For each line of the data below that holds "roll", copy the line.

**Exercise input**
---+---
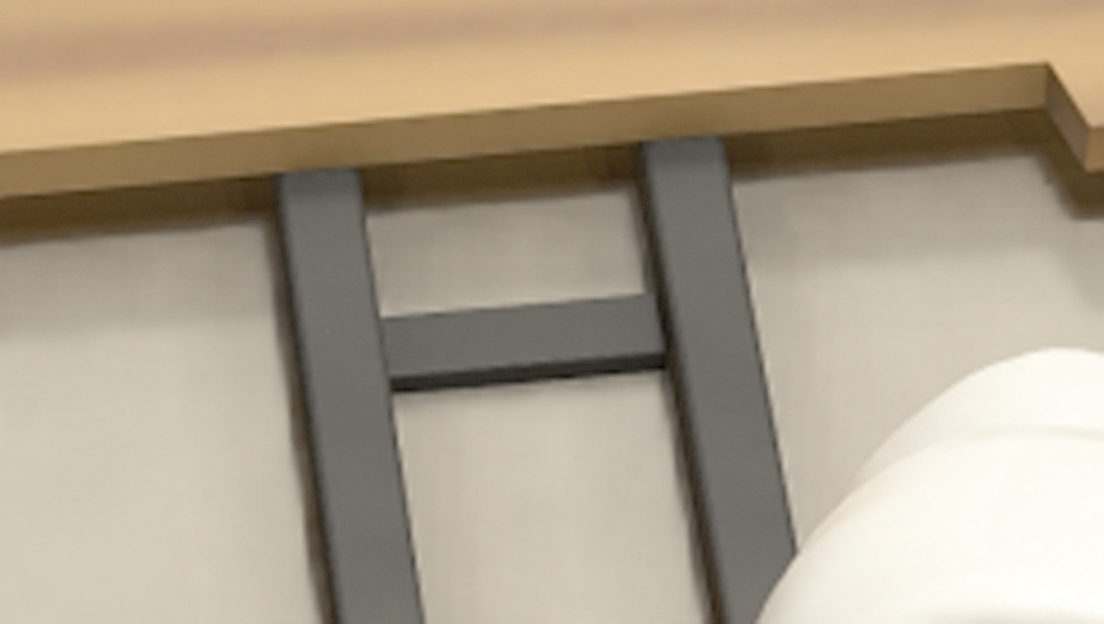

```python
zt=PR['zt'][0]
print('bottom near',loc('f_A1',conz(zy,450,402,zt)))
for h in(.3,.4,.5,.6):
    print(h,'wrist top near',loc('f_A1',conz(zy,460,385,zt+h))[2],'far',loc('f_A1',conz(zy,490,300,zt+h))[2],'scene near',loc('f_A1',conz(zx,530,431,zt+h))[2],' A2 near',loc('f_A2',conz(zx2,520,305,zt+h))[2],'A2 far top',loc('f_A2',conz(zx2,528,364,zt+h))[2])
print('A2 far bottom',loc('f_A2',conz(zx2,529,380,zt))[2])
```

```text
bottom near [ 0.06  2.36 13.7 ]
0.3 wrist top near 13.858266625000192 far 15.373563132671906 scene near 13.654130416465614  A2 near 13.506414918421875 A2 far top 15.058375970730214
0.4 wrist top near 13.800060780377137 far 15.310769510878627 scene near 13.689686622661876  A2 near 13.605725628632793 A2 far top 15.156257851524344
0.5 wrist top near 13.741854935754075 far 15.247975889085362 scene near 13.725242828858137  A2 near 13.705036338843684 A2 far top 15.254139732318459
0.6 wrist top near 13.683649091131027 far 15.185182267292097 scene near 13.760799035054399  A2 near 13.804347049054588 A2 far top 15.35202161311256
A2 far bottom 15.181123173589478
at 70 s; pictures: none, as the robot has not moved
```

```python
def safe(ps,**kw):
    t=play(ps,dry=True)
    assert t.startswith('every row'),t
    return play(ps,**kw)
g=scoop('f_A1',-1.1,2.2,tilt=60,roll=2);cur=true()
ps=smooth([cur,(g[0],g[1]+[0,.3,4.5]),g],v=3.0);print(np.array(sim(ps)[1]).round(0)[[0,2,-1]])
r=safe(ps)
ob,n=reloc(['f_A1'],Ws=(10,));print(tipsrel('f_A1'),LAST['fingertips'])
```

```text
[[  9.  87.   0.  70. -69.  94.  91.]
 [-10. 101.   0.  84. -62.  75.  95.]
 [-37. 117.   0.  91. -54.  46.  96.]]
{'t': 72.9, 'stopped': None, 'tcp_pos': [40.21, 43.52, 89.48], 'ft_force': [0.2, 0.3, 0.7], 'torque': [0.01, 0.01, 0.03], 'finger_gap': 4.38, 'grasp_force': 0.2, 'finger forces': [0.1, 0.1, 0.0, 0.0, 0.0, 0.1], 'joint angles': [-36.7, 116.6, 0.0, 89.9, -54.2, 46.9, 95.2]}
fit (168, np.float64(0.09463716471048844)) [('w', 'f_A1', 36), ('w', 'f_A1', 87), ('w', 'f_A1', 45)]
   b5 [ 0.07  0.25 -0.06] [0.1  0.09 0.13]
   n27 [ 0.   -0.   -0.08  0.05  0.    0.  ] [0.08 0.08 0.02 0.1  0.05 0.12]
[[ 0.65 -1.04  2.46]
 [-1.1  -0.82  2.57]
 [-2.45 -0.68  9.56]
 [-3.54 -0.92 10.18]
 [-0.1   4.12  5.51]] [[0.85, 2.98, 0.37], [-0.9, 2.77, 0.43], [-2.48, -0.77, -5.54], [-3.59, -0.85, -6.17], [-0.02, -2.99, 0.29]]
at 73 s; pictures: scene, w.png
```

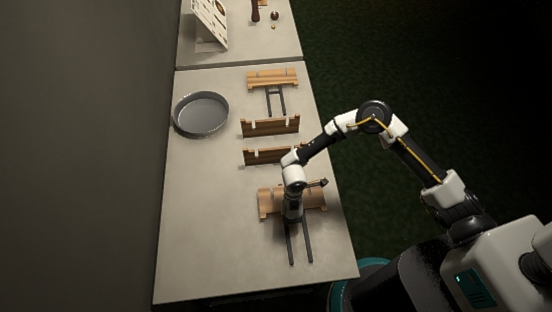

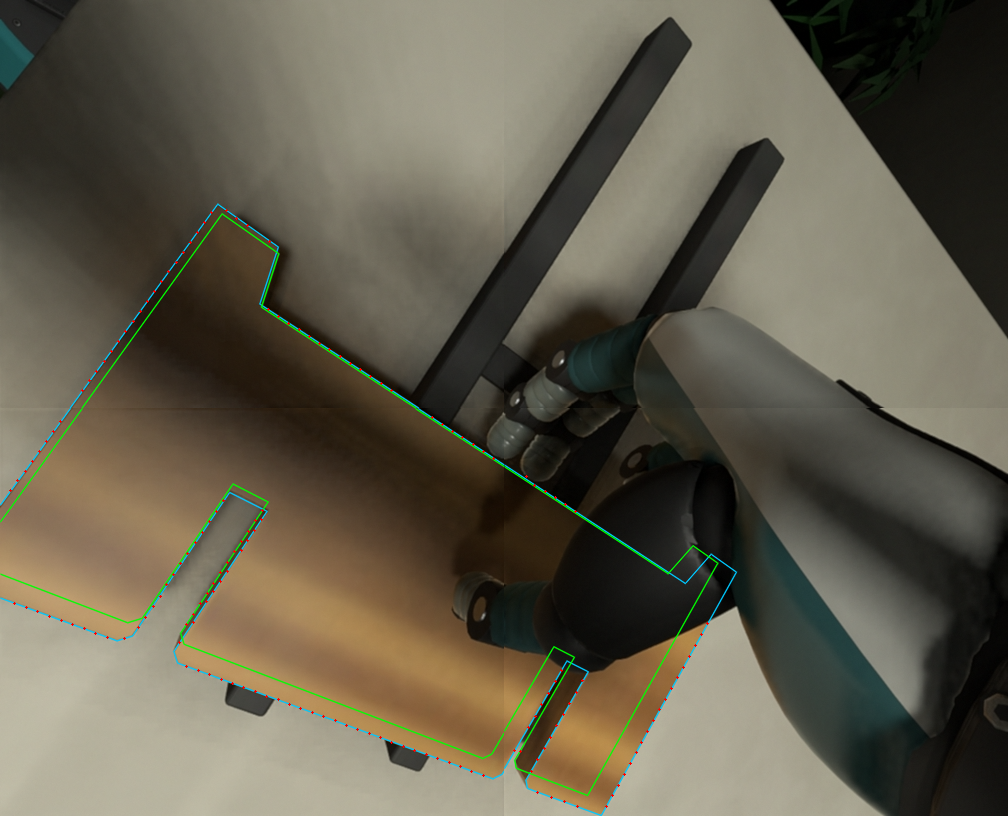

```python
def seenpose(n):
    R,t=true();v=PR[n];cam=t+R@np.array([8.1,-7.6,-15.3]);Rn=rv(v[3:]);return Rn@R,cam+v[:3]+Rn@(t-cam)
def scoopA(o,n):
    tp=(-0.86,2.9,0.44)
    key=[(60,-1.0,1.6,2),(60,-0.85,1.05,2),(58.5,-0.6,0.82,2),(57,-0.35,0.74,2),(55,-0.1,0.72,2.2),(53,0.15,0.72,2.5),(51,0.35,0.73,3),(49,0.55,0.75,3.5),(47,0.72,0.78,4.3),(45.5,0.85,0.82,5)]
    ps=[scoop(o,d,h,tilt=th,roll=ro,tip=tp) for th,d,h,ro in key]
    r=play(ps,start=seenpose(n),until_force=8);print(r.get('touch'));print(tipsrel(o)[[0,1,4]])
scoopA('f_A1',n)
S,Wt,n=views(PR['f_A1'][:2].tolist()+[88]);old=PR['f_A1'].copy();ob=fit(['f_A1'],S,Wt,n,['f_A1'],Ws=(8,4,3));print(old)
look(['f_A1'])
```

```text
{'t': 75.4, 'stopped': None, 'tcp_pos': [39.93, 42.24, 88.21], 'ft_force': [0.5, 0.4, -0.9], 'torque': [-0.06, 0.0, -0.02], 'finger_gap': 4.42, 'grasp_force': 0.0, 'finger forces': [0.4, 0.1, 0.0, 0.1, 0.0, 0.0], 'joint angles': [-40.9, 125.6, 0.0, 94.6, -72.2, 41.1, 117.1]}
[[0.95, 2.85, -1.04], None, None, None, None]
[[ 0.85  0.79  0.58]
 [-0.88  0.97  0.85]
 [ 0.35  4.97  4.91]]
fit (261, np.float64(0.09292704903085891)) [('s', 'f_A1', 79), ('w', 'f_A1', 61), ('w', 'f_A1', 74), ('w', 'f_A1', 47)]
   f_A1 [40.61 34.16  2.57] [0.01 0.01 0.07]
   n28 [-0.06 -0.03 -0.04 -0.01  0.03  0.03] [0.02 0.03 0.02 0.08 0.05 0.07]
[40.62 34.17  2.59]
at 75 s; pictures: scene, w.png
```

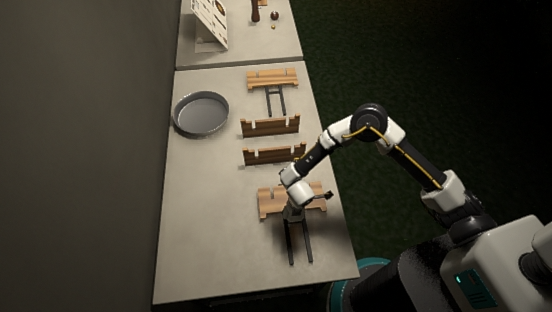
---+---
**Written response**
g=scoop('f_A1',-1.1,2.2,tilt=60,roll=2);cur=true()
    ps=[scoop(o,d,h,tilt=th,roll=ro,tip=tp) for th,d,h,ro in key]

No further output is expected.